É da tônica de muitas das pessoas cantoras desses círculos trazer o corpo como suporte da materialidade da denúncia. Marcadamente, os Não Recomendados fazem isso quando incorporam a revolução. A forma da existência que é colocada como plataforma potencial por pessoas múltiplas, como traz Linn da Quebrada (2017) “Mas não tem nada a ver com gostar de rola ou não / Pode vir, cola junto as transviadas, sapatão”.
A pluralidade de performances transpassa as sexualidades de quem canta e performa. As articulações acontecem todas ao mesmo tempo e entre todas as pessoas cantoras. Desde mulheres pretas do Nordeste, como o corpo no mundo que denominam Luedji Luna, até o paraense Jaloo que traz um misto de sons e ritmos das músicas eletrônicas e sons lidos como ambientais e um trato com as referências culturais cuidadosamente orquestrado. Desde a drag queen Pabllo Vittar, que se torna cada dia mais reconhecida no meio musical brasileiro, até o já citado Almério, cujo trabalho se encima num lirismo com elementos de música nordestina e peruana.
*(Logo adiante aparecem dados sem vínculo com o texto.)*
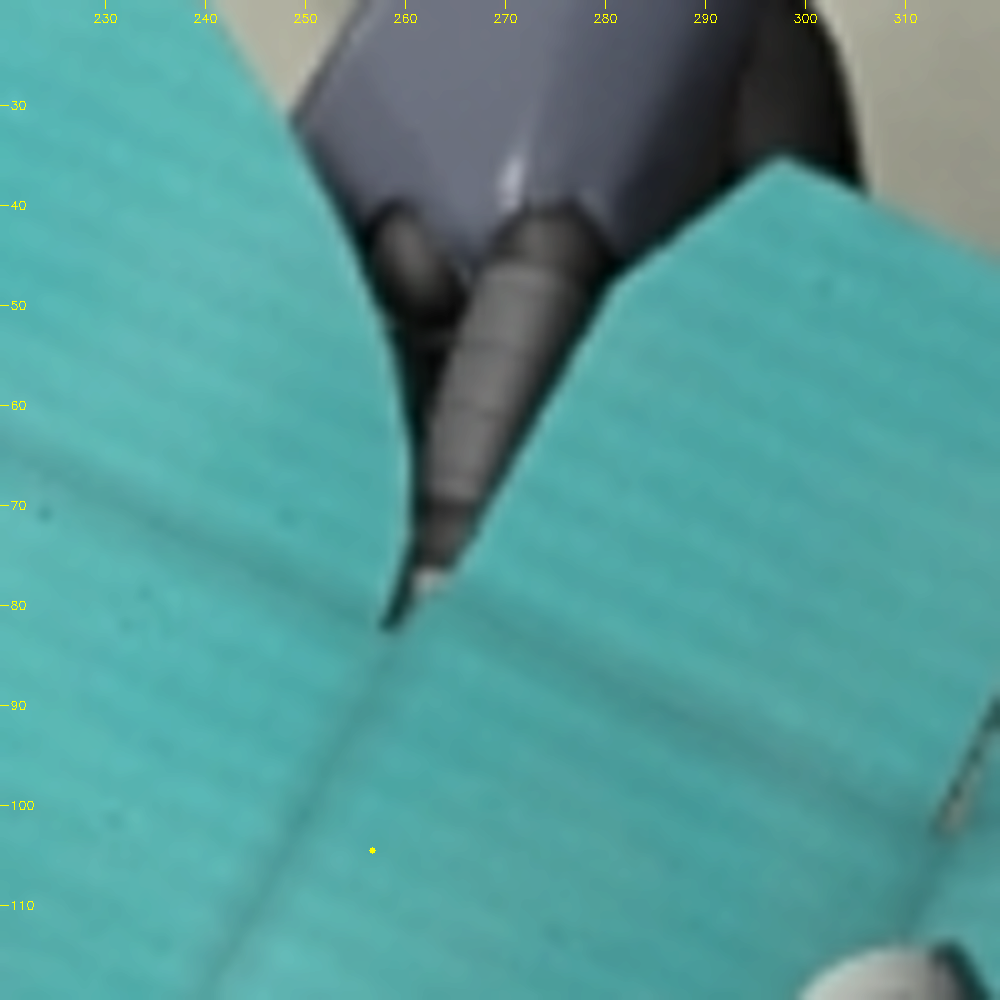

Essas associações presumimos através de um acompanhamento assíduo das redes sociais de tais artistas, como Instagram, Twitter e Facebook. Houve momentos de anúncio de shows com muitos dos nomes citados (e não citados) aqui, bem como em situações rotineiras, especialmente quando se fala em Liniker, que já teve encontros musicais com Tássia Reis em um momento e Linn da Quebrada e Pabllo Vittar em outro. Essa última tem, entretanto, uma relação mais tensa com uma pessoa cantora que se volta ao rap, Rico Dalasam. Existe, portanto, uma comunicação e certa frequentação mútua, até mesmo aos shows uns/umas dos(as) outros(as).
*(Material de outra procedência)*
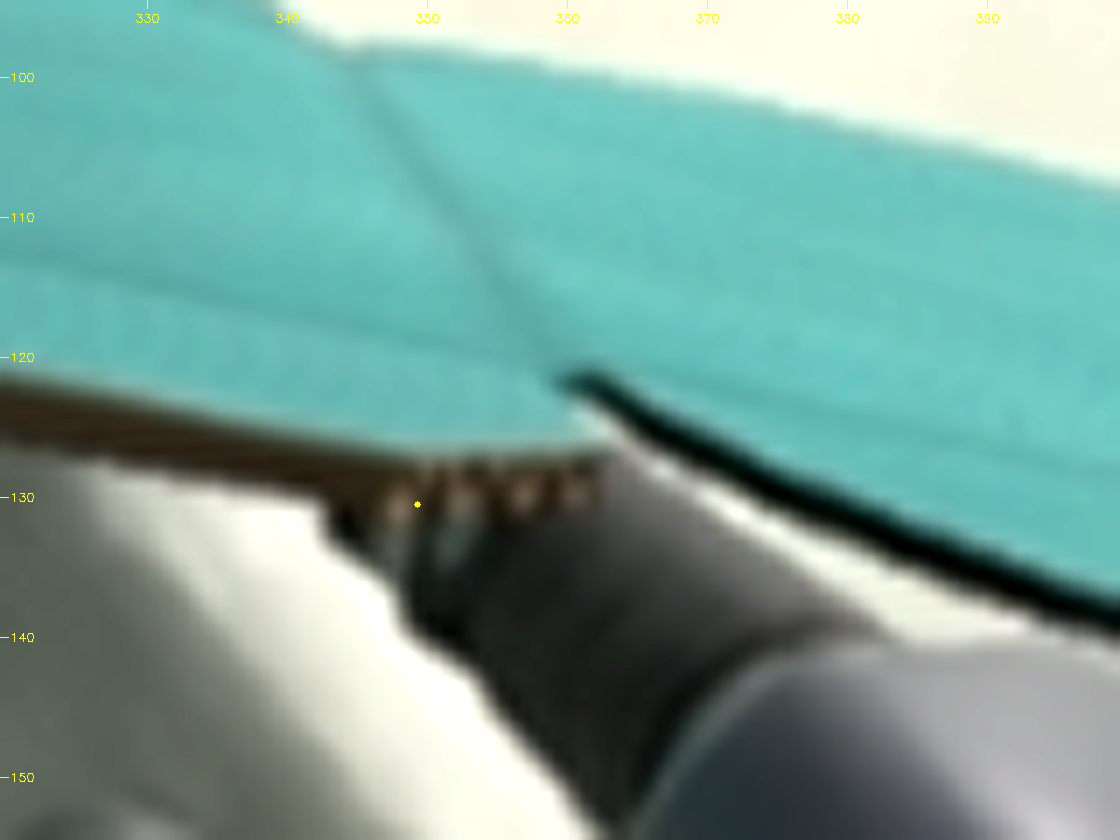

Como dito anteriormente, as referências que essas pessoas cantoras trazem são das outras guardas da música brasileira, como Caetano Veloso, Vinícius de Morais, Tim Maia, Rita Lee, bem como eles e elas mesmos e mesmas, como dito por Liniker que escreveu a música “Lina X” do seu álbum Remonta, para homenagear Linn da Quebrada, que abre as alas e atravessa todo esse texto. Não se encerrando, entretanto, nesse círculo mais difundido dentro da indústria fonográfica, ocupando-se, também, de elencar ritmos, sons e textos das culturas de matrizes não só indígenas, como também africanas. Reportamo-nos, especialmente, a Xênia França, no tocante às reverberações sonoras do candomblé em suas canções.
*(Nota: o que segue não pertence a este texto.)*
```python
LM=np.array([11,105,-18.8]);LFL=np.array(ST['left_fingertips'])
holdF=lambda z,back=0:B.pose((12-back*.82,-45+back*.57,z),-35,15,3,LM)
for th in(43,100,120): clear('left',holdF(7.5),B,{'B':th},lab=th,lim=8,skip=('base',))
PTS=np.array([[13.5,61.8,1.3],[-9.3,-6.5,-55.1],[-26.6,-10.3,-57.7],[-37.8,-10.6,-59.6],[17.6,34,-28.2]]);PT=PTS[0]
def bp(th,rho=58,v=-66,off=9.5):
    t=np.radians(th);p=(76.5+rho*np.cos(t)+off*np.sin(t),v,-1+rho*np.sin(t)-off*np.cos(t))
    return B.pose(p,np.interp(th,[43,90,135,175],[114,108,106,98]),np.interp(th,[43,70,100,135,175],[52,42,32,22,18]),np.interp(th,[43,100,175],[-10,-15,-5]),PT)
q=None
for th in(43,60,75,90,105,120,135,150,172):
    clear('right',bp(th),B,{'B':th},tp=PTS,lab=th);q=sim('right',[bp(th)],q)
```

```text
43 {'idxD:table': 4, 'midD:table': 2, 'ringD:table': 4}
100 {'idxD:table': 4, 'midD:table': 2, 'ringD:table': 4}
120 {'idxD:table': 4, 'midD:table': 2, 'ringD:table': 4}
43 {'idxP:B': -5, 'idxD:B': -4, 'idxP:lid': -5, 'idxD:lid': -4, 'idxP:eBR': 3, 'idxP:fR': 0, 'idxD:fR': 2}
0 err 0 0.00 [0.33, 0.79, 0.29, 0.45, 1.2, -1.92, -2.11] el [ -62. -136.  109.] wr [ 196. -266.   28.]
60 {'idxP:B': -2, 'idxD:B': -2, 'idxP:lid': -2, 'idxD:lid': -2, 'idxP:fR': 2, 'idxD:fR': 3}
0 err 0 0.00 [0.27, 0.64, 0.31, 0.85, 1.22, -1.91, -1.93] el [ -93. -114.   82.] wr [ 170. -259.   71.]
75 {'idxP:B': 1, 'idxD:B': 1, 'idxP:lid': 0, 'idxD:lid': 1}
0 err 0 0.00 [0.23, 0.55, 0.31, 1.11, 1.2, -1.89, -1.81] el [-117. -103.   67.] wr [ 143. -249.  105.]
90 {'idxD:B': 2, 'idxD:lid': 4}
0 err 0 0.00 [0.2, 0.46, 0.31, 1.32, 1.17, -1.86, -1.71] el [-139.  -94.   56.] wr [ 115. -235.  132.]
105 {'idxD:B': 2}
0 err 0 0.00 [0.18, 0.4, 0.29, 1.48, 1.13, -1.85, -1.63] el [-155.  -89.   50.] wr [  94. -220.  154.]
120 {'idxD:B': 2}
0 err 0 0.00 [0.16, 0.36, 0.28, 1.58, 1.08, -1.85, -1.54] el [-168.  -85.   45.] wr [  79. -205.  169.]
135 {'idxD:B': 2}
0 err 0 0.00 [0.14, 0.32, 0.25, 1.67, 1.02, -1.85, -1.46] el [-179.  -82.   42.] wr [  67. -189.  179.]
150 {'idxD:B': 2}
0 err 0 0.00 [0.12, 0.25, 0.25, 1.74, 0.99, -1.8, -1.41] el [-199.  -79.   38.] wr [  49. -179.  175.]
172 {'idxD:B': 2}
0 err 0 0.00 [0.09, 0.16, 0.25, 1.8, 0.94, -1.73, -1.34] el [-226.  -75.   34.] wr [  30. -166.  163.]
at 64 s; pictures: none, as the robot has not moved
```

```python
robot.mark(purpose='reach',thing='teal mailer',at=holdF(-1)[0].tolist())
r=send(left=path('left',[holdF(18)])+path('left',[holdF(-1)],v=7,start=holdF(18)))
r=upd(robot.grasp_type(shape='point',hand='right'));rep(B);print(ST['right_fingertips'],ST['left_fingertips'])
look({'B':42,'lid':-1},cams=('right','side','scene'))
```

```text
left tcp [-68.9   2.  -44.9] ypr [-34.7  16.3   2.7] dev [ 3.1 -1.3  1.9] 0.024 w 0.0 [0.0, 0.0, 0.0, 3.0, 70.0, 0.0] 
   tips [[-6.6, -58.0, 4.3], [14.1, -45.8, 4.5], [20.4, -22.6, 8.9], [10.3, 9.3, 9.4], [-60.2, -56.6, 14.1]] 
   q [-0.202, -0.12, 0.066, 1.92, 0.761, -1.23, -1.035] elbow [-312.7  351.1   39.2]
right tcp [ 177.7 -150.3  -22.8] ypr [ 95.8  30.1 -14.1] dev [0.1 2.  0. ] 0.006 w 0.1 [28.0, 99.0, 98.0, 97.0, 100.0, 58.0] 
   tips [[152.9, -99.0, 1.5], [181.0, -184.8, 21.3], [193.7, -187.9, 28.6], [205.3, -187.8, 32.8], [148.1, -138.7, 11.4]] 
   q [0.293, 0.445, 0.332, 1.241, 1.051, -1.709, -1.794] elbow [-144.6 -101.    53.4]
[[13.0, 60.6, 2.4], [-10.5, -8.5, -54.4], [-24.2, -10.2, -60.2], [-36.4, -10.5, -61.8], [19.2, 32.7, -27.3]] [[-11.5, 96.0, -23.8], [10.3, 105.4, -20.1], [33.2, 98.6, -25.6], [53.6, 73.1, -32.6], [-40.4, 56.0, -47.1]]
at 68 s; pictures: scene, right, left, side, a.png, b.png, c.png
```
Sem sair de cima do salto, tais artistas incutem, ou seja, inscrevem sob a pele, em suas músicas, pautas políticas das mais variadas formas e recortes de maneira potente e orgânica. O corpo que denuncia traz a potência de dentro de si mesmo. De sua própria existência e das dores que isso acarreta.
Existe de forma muito forte a impossibilidade de tratar de todas as existências ao longo desse tecido, mas não é algo que as existências não deem conta de tratar por si mesmas.


Referências

HORTA, Andreia. Não Recomendados, a recomendação da atriz Andreia Horta. Trip, São Paulo, jun. 2016. Disponível em: <https://revistatrip.uol.com.br/trip/conheca-o-grupo-nao-recomendados-por-andreia-horta >. Acesso em: 20 de maio 2018.

QUEBRADA, Linn da. Enviadescer. Intérprete: Linn da Quebrada. In: QUEBRADA. Pajubá. São Paulo: YB Music, 2017, 1CD. Faixa 10.